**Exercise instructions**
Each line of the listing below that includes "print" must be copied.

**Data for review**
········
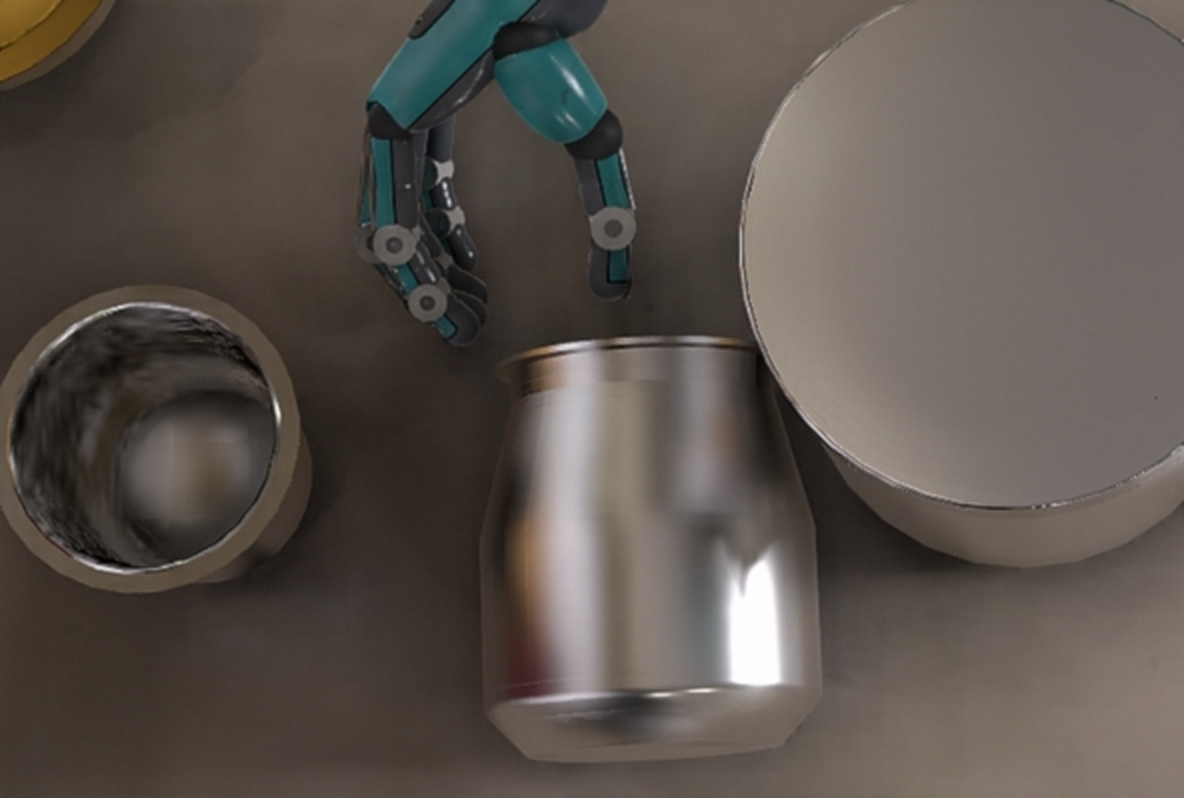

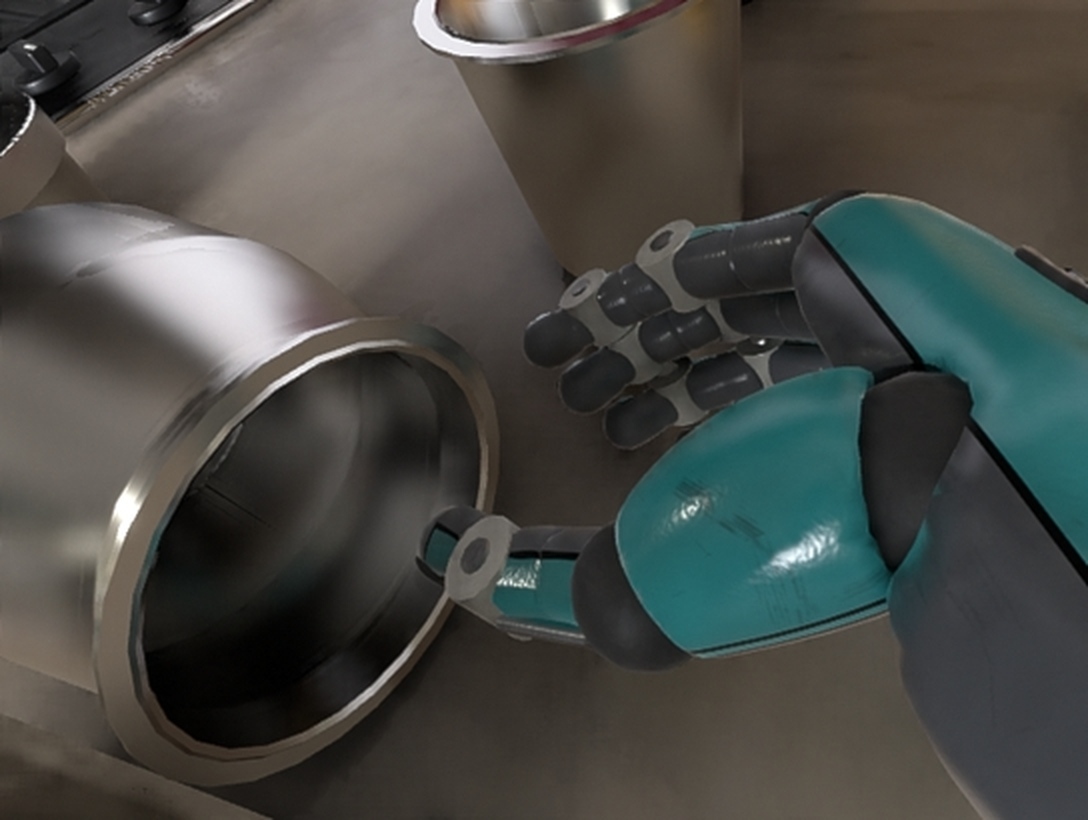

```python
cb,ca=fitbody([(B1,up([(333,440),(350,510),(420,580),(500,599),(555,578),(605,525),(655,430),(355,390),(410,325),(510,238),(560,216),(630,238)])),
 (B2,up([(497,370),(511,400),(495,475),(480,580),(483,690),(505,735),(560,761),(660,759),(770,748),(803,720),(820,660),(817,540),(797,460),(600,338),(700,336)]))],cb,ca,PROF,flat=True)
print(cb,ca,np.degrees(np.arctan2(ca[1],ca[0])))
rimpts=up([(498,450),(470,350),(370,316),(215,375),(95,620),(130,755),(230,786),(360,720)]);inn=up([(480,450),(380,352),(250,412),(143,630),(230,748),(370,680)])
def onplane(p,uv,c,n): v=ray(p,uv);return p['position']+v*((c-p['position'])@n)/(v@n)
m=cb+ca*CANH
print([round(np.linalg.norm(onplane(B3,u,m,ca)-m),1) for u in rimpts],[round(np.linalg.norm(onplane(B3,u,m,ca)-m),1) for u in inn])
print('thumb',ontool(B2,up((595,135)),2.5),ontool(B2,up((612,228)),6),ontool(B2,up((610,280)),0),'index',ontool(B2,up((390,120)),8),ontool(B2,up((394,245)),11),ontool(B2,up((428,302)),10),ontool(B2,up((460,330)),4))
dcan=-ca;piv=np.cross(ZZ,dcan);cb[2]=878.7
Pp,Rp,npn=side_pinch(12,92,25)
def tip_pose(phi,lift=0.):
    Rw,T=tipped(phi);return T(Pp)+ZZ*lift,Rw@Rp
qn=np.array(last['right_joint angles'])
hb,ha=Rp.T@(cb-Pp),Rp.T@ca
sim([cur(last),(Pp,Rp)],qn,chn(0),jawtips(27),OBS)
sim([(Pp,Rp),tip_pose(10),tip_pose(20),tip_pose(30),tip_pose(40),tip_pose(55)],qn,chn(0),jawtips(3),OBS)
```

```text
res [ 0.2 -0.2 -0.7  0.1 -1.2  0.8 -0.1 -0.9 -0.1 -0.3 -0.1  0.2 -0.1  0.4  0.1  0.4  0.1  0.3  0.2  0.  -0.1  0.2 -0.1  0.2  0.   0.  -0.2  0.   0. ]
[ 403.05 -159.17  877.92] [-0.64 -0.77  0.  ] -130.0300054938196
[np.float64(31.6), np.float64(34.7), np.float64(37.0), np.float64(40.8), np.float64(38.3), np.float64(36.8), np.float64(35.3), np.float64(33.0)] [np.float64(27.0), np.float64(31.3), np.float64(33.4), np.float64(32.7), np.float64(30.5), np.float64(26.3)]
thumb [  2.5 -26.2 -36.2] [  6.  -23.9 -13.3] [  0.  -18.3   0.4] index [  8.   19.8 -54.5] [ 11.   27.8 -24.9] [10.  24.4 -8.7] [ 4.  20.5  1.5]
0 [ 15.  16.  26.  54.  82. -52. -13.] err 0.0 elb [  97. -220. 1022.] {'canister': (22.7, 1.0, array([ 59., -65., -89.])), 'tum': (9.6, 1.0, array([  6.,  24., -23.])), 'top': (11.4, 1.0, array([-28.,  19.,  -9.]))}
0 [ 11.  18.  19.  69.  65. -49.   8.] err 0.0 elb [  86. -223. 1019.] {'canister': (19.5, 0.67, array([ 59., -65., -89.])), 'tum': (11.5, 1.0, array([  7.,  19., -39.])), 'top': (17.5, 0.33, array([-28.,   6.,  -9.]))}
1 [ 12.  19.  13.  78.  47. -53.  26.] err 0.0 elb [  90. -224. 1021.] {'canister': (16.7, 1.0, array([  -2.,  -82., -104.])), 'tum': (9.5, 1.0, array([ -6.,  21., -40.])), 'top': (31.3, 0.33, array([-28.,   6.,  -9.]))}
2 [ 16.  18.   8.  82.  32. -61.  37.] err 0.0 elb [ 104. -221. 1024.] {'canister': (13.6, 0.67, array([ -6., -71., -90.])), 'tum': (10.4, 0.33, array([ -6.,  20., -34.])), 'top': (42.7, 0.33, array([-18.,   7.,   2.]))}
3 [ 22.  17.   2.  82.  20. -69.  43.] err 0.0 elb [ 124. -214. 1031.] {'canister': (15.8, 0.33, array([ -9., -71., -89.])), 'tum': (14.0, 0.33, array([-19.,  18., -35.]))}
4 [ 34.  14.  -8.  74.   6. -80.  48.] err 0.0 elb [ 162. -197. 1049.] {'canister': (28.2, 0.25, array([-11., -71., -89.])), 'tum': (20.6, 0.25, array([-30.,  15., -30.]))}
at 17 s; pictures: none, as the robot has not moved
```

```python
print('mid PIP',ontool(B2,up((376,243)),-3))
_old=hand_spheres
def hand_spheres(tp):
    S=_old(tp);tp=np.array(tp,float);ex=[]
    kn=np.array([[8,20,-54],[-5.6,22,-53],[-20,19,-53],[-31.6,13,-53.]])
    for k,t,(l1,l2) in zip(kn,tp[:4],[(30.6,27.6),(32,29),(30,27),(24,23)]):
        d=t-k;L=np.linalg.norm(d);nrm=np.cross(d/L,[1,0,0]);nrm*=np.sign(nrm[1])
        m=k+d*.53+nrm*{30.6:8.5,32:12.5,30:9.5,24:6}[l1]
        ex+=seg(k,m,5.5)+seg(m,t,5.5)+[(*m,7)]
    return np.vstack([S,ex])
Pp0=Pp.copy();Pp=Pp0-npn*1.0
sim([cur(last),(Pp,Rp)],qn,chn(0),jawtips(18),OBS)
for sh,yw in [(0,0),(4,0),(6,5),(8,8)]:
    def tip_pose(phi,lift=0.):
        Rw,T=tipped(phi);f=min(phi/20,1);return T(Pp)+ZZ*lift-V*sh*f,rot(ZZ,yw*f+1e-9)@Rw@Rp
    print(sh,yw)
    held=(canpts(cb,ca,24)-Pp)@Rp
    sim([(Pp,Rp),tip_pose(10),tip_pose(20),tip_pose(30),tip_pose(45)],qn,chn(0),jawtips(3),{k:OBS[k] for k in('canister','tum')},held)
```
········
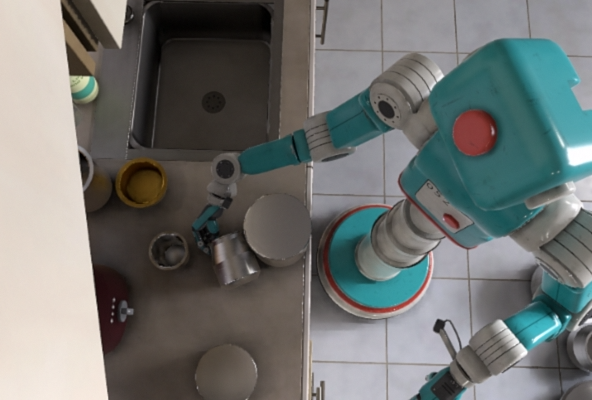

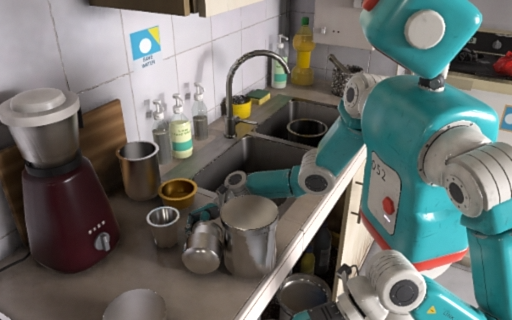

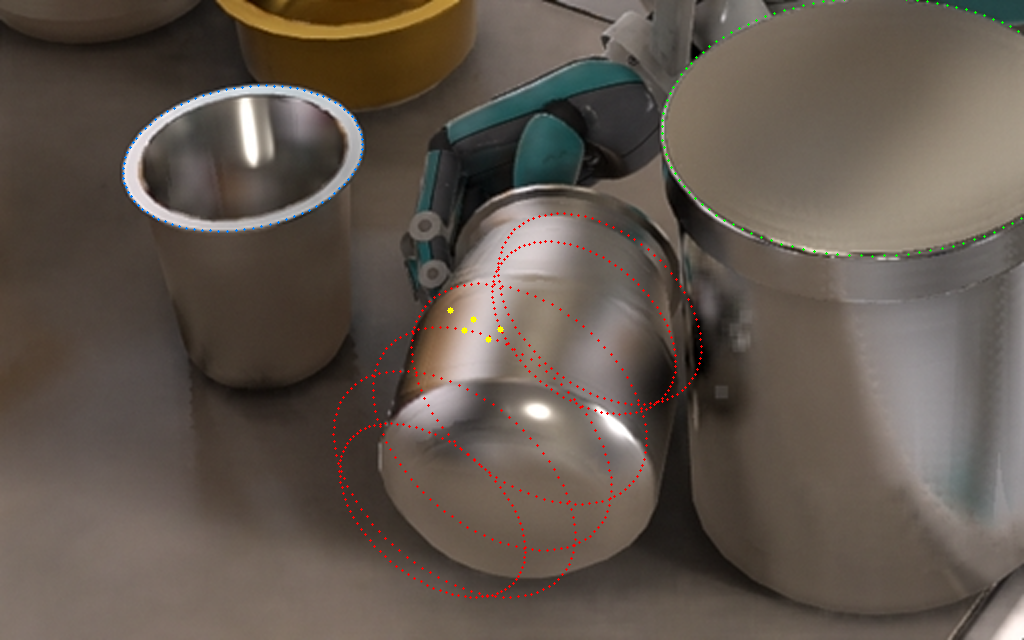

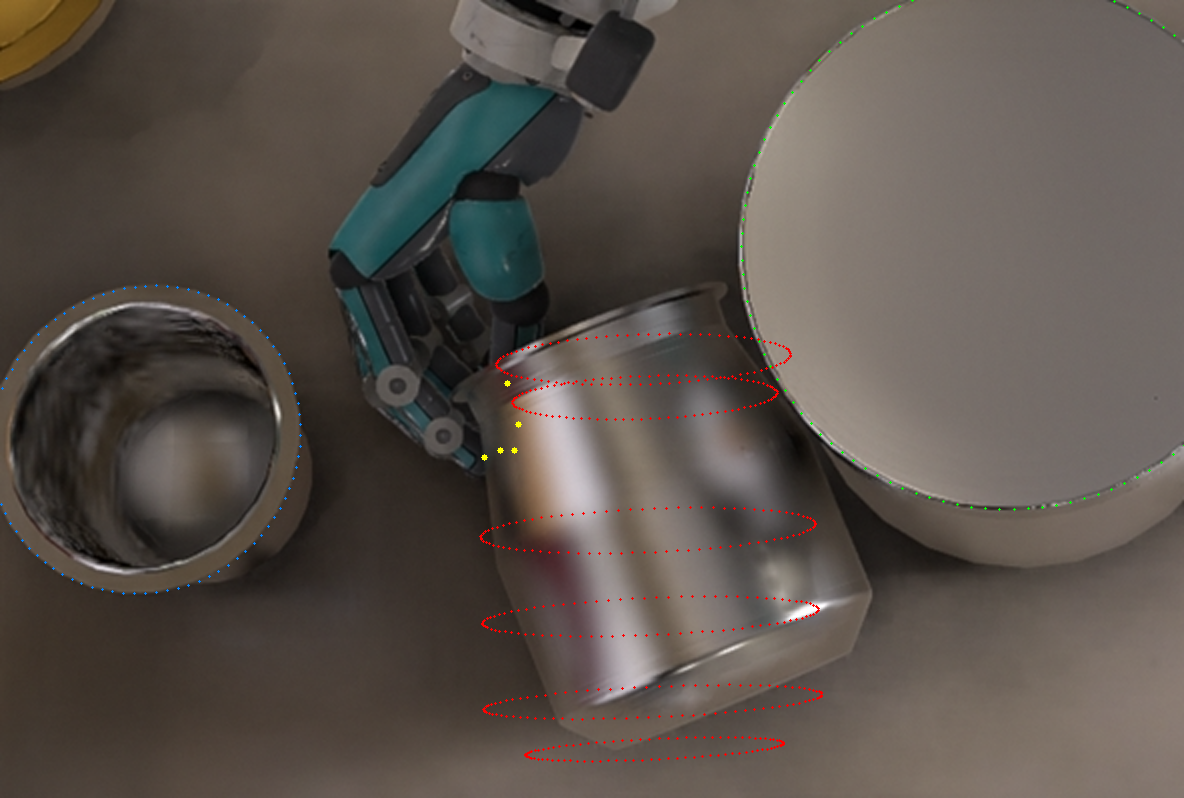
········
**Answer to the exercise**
print(cb,ca,np.degrees(np.arctan2(ca[1],ca[0])))
print([round(np.linalg.norm(onplane(B3,u,m,ca)-m),1) for u in rimpts],[round(np.linalg.norm(onplane(B3,u,m,ca)-m),1) for u in inn])
print('thumb',ontool(B2,up((595,135)),2.5),ontool(B2,up((612,228)),6),ontool(B2,up((610,280)),0),'index',ontool(B2,up((390,120)),8),ontool(B2,up((394,245)),11),ontool(B2,up((428,302)),10),ontool(B2,up((460,330)),4))
print('mid PIP',ontool(B2,up((376,243)),-3))
    print(sh,yw)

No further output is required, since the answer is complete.